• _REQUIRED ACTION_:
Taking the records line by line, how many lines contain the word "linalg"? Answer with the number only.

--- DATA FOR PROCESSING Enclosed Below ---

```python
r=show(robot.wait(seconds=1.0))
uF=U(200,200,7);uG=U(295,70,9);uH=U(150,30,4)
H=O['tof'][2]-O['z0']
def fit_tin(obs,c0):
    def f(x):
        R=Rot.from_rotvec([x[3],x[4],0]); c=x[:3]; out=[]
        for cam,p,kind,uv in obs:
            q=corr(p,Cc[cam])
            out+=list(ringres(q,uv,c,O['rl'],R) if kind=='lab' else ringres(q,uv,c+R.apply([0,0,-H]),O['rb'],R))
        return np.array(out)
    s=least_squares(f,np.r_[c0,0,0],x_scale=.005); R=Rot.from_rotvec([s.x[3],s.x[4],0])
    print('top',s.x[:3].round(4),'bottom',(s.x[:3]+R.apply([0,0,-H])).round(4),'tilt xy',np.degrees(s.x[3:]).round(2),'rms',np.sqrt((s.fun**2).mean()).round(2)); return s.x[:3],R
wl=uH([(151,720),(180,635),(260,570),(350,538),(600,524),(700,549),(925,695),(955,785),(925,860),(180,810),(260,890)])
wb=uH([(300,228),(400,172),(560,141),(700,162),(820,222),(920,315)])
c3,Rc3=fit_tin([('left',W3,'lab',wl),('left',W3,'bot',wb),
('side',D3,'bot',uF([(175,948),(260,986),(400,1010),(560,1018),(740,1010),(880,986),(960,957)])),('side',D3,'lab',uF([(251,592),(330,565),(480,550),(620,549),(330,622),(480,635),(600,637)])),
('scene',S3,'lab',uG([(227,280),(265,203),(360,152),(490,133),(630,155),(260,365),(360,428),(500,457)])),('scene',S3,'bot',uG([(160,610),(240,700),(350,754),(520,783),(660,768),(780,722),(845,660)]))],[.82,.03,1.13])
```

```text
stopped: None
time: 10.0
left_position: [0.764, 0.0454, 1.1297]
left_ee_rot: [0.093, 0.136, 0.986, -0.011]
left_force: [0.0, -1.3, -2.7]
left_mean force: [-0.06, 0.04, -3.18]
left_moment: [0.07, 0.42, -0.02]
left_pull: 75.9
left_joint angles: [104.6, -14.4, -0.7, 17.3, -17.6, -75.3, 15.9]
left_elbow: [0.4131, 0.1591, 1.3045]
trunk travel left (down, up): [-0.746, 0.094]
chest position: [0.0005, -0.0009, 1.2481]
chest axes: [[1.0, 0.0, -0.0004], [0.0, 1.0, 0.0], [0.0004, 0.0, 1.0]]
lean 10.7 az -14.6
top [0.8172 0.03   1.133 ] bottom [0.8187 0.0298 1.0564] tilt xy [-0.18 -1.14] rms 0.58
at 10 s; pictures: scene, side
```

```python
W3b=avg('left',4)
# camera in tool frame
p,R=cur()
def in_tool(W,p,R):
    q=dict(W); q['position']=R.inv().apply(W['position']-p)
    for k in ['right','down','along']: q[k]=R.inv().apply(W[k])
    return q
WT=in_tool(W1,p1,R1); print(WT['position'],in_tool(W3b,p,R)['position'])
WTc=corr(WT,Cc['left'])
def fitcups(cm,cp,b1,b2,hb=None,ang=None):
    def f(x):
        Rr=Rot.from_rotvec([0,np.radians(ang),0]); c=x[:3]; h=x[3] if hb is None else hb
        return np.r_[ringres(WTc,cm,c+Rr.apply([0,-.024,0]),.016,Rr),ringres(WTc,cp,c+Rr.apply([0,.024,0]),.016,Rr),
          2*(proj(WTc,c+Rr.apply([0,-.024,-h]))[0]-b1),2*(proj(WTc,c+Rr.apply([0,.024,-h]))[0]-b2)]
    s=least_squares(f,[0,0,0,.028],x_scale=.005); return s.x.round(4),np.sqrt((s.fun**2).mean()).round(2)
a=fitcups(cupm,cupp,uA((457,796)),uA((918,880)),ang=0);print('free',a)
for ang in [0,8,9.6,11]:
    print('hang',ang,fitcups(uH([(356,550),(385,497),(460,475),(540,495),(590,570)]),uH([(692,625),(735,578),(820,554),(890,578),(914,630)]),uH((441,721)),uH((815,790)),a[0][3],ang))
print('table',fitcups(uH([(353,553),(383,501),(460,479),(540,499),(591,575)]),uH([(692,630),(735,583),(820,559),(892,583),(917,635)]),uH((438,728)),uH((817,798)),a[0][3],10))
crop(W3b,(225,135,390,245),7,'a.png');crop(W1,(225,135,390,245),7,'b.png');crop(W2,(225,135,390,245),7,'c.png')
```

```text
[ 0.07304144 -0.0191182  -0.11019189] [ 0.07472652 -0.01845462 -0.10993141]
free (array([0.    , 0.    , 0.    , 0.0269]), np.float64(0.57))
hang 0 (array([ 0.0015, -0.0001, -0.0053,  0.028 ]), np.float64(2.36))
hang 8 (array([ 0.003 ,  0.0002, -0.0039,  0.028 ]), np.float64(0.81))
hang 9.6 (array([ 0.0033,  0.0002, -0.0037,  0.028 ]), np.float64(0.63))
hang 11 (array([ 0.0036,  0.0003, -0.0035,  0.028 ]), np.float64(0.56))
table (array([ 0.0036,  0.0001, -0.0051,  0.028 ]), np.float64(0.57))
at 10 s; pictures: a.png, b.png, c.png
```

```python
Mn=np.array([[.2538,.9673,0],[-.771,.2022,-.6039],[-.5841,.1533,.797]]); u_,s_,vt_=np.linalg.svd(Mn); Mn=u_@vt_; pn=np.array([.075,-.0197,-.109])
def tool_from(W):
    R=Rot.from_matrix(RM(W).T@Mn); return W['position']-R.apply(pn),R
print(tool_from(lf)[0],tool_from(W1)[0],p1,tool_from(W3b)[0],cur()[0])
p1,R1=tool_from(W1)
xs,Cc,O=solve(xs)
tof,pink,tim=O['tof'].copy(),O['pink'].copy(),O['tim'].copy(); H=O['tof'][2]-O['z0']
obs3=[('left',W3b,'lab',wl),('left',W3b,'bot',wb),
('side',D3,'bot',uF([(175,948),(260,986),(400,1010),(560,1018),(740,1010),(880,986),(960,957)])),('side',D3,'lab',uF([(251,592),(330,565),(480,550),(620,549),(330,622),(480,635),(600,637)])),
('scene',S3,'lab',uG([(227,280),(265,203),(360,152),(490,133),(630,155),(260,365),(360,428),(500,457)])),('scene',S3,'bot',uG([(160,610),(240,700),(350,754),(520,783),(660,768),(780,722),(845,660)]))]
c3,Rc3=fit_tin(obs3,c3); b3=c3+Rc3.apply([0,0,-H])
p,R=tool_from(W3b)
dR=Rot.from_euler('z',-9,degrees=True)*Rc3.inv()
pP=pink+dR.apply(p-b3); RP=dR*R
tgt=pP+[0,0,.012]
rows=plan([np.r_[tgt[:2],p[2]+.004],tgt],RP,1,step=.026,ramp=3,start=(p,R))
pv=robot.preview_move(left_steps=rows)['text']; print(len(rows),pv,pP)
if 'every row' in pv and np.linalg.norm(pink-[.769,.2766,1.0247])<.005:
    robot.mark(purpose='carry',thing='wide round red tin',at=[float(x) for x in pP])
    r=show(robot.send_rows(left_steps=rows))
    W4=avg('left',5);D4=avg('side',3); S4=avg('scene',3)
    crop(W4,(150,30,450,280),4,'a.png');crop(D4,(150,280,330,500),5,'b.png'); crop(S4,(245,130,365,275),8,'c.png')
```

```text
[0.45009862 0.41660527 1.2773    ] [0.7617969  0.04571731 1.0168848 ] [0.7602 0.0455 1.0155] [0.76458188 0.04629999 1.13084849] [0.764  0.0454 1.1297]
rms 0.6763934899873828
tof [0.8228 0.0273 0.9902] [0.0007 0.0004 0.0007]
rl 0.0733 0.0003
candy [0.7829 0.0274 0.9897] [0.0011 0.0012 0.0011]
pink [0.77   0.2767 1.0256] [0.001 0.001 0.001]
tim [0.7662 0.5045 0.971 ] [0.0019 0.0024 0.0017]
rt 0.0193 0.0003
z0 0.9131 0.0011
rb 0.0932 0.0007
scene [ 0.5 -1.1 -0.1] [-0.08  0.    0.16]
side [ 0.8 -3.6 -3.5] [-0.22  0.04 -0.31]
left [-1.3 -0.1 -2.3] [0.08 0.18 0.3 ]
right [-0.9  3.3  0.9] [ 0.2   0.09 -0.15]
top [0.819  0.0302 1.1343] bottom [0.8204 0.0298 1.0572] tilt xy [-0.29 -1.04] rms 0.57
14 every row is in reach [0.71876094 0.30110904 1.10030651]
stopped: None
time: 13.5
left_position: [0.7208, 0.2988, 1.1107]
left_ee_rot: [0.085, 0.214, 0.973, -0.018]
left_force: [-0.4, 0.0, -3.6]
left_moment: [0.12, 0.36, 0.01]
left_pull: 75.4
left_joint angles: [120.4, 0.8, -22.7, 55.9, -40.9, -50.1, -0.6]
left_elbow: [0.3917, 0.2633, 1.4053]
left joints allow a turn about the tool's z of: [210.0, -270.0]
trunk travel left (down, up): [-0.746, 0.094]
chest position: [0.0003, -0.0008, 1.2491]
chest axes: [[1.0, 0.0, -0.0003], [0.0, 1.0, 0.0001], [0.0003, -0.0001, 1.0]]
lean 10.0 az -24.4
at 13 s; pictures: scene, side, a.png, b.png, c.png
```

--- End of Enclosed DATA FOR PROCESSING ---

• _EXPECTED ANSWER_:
2